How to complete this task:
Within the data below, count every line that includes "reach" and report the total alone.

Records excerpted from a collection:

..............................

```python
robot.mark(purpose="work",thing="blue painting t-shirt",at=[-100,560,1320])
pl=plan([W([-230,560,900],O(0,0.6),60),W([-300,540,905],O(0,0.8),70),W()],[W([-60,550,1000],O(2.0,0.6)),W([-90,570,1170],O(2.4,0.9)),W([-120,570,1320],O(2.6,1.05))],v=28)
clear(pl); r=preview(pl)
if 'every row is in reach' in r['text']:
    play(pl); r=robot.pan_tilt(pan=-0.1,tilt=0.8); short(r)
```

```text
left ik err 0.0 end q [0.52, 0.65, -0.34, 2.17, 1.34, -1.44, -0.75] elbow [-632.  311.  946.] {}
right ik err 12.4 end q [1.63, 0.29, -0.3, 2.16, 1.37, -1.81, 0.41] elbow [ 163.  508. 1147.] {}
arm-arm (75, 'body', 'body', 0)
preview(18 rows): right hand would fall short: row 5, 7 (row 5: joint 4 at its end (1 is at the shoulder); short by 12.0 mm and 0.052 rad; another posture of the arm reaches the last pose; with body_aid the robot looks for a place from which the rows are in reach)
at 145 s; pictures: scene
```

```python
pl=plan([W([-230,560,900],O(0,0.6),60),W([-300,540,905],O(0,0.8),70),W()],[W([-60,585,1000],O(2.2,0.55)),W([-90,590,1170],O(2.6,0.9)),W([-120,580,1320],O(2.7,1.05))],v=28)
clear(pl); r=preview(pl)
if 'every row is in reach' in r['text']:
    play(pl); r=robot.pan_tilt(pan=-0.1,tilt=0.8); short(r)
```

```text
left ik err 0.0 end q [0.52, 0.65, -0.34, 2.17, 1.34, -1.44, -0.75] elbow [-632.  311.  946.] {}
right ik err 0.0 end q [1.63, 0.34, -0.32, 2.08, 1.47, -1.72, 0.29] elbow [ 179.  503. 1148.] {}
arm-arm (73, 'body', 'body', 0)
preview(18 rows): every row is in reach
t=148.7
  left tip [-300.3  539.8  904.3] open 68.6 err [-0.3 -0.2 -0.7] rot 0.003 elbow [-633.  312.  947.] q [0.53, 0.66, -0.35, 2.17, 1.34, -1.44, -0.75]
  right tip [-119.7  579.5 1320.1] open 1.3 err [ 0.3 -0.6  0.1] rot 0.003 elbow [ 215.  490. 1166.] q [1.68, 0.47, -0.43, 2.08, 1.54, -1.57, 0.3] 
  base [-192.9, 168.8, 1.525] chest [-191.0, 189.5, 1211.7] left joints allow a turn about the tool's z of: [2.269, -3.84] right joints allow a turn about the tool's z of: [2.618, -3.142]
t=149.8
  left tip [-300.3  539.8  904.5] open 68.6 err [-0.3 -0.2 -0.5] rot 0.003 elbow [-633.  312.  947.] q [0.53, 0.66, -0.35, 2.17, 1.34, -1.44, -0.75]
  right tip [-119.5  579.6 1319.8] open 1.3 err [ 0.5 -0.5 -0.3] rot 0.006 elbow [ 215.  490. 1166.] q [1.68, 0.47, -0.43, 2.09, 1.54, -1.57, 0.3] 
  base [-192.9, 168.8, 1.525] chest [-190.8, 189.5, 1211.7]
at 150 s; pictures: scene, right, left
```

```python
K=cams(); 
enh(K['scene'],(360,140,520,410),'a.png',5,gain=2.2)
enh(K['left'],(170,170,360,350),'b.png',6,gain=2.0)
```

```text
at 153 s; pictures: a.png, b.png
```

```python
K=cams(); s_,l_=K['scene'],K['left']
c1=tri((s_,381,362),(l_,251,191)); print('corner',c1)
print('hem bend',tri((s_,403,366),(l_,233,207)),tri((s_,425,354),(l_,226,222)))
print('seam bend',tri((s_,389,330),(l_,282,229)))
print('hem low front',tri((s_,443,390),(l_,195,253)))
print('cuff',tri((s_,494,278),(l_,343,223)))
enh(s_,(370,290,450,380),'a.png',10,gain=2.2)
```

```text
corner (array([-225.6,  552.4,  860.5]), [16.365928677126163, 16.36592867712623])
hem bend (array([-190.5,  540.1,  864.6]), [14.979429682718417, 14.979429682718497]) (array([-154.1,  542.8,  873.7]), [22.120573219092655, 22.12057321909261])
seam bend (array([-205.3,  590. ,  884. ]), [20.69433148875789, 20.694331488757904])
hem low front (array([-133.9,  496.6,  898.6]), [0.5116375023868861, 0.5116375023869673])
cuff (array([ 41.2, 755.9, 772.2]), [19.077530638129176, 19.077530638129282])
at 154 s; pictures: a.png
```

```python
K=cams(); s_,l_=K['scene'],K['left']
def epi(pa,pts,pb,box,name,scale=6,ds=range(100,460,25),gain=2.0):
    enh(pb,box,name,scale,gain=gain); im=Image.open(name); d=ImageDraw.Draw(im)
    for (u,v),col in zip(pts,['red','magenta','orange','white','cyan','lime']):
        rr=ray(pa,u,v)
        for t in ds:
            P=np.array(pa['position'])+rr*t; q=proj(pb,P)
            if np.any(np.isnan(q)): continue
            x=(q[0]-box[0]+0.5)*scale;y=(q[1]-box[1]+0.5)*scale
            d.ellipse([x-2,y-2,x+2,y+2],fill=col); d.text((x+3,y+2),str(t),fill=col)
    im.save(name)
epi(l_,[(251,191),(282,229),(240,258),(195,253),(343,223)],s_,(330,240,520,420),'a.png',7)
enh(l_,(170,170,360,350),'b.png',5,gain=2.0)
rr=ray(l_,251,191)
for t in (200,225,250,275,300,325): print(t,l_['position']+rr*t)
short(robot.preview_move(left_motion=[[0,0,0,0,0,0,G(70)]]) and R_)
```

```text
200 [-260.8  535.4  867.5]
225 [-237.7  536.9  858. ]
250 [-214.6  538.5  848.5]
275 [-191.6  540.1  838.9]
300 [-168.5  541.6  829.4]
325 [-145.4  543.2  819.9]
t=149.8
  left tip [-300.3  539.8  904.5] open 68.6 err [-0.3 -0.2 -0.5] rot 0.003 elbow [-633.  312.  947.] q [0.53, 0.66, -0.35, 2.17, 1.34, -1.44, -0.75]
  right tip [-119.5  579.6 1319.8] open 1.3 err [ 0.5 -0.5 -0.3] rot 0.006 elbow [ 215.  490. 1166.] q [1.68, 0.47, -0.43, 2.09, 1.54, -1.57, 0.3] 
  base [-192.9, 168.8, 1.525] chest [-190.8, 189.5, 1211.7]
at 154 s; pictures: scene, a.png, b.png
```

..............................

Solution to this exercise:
4